Кобзев сложил свои листки, долго шарил под столом рукою, нащупывая упавший карандаш.
— Я так и знал, — сказал он безнадежно. — Можете сердиться на меня, князь, но с подобным чистоплюйством нельзя начинать большое дело…
— Иван Степанович! — пытался остановить его Мышецкий.
— Нет и нет, — не сдавался Кобзев. — Я уже понял: стоит поскоблить вас немножко — и получится русский чиновник. Еще поскоблишь — и вот уже сидит передо мной русский барин!
Сергей Яковлевич обозлился.
— По-моему, — сказал он, — Ениколопов выглядит барином более меня!
— Не следует вам рассуждать вроде барина, желающего заполучить мужиков подоходнее.
— Мужики — не мои, это верно, но губерния-то — моя…
— Позвольте же мне, наконец, обратиться к вам как к человеку, которому понятны интересы государственные?
Мышецкий возмущенно раскинул руки:
— Можно подумать, что я забочусь о своем имении. Поймите: у меня — губерния!
— Опять местничество, — упрекнул его Кобзев. — Расселить здесь возможно только бедных. Как раз — бедных!
Вот этого-то Мышецкий как раз и не понимал:
— Да что это за проклятая губерния у меня, в которую надо сваливать нищету на нищету?
— А куда же девать ее? — спросил Кобзев. — Есть люди, выжатые до конца. Нет сил двигаться, и нет денег, чтобы подняться для движения. Посылать их дальше в Сибирь — это значит сознательно толкать их на гибель.
Мышецкий замкнулся, похолодел. Посверкивал стеклами пенсне.
— Так, — сказал он.
— Вот так, — поддержал его Кобзев. — Решайте…
После длительного молчания Сергей Яковлевич уступил.
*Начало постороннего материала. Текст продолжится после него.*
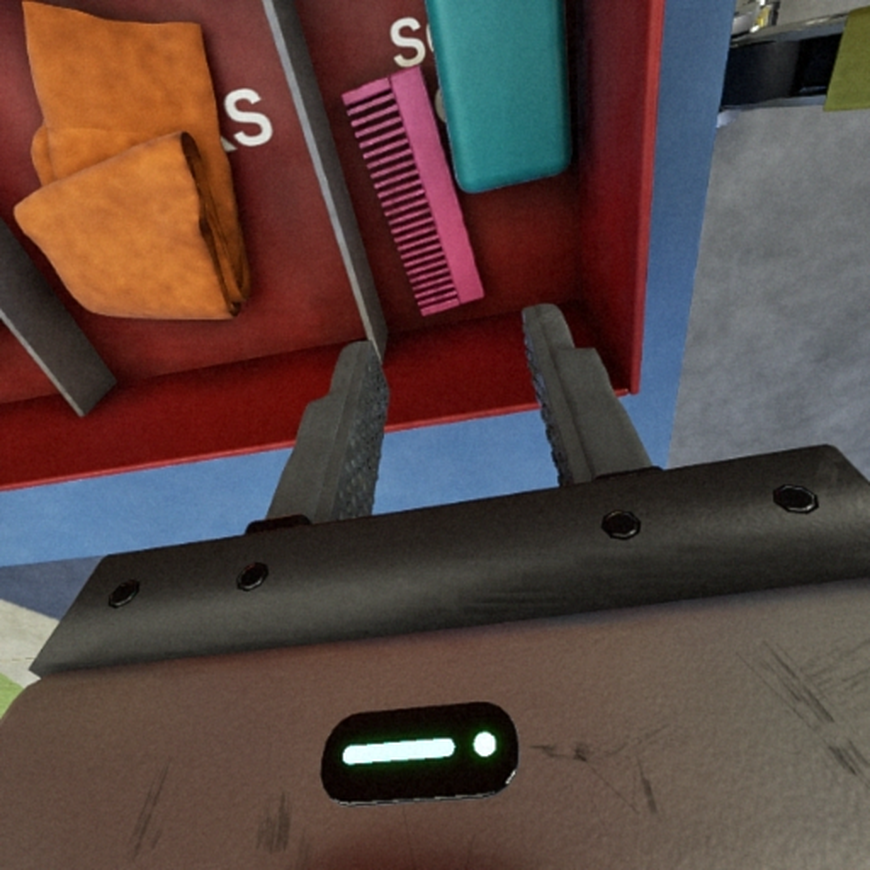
— Но, — добавил он, — мне просто страшно, что рядом с нашим никудышеством — образцовые немецкие латифундии. Бог с ними, Иван Степанович, я, может быть, действительно, чего-то не понимаю…
Дома его встретила тишина. Кажется, все уже спали. Сергей Яковлевич осторожно поднялся по лестнице. В верхнем зале еще было светло.
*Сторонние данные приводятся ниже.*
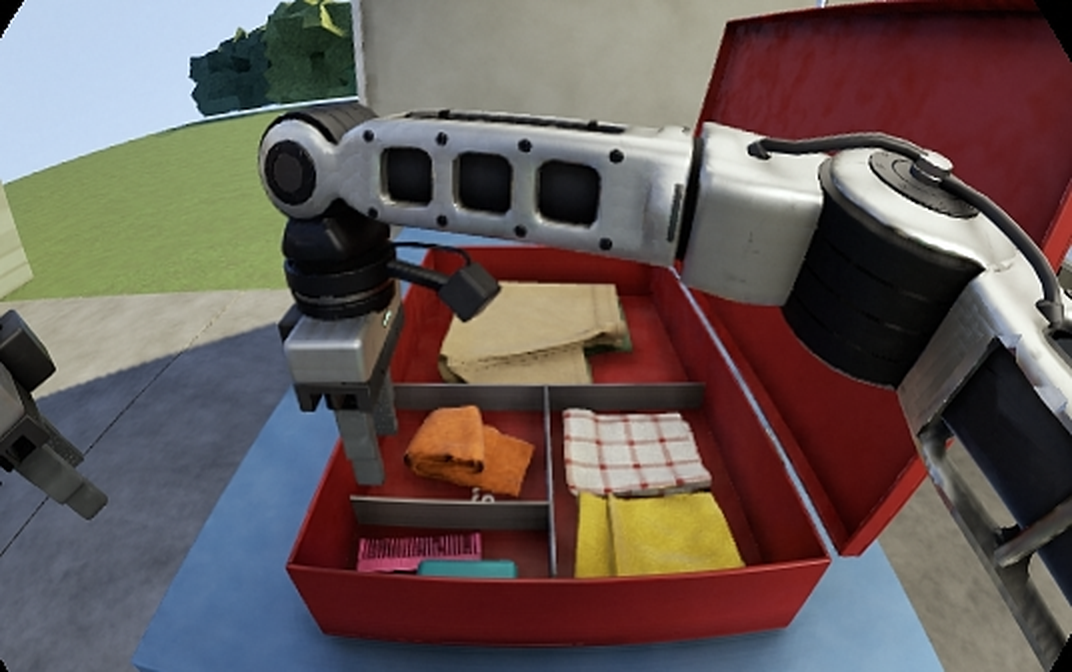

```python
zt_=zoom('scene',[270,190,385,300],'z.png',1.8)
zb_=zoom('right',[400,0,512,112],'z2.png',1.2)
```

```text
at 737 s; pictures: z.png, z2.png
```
Он тихо растворил двери и заметил, что в тени сидит женщина в черном, держа папиросу в руке.
— Додо? — не поверил Мышецкий. — Это ты, Додо?
Сестра поднялась из-за стола в облаке дыма:
— Я… Ты очень удивлен?
— Весьма… А где же Петя?
И вдруг он вспомнил, как летел мужик мимо его окна, разбросав руки и ноги, словно приколоченный к невидимому распятью.
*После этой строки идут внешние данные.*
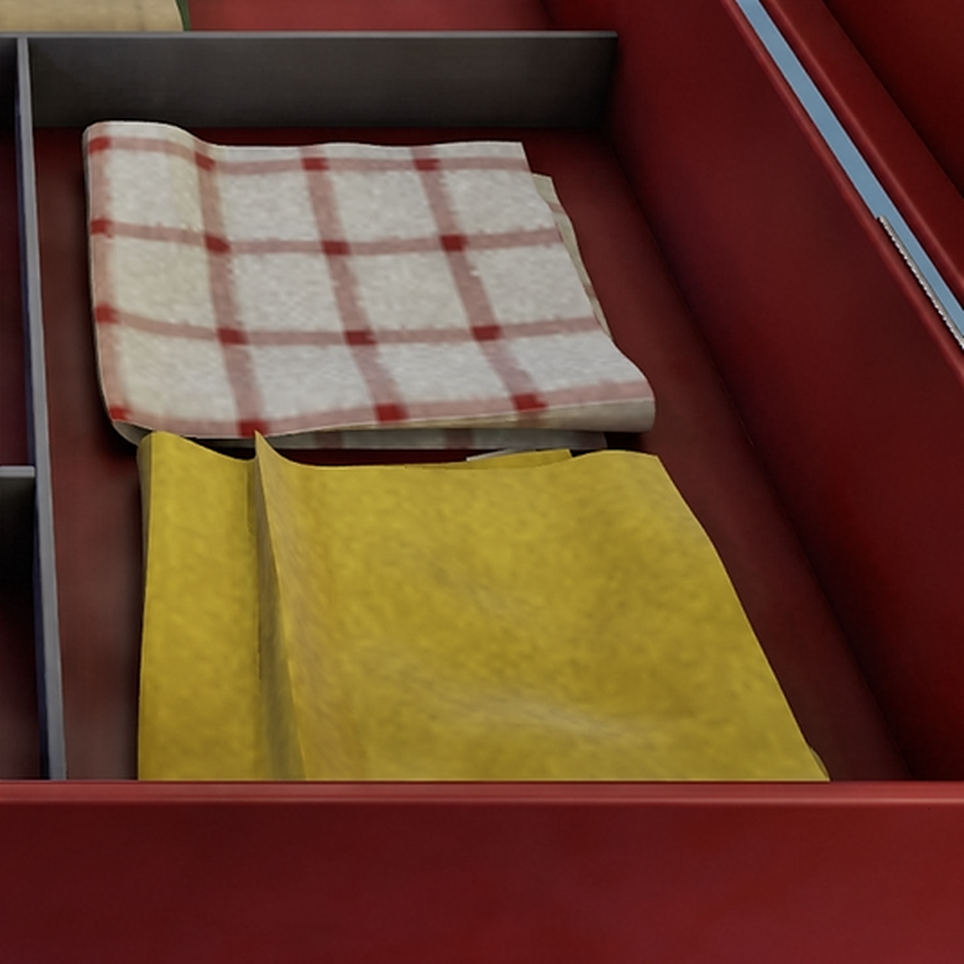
— Господи, — сказал Сергей Яковлевич, — сохрани ты нас и помилуй… Додо, милая Додушка, неужели ты оставила Петю?
ГЛАВА ШЕСТАЯ
К тому времени мутная волна доносов, кляуз и слухов от Уренска докатилась до центра страны, и в печати стали встречаться нелестные для Мышецкого отзывы. Вот некоторые из названий этих фельетонов: «Камер-юнкер на распутье», «Тащи и не пущай!», «О соловьях-разбойниках в Уренской губернии».
Особенно нападали на него за изгнание из приюта для сирот приснопамятной Б. Б. Людинскгаузен фон Шульц. «Эта почтенная дама, — писалось в одной газете, — более тридцати лет прослужившая на ниве народного образования, презревшая удобства и блеск светской жизни, вдруг выкидывается на улицу нашим Держимордой. Редакция, стоя на страже справедливости, не побоится назвать его имя читателю: это — князь М.».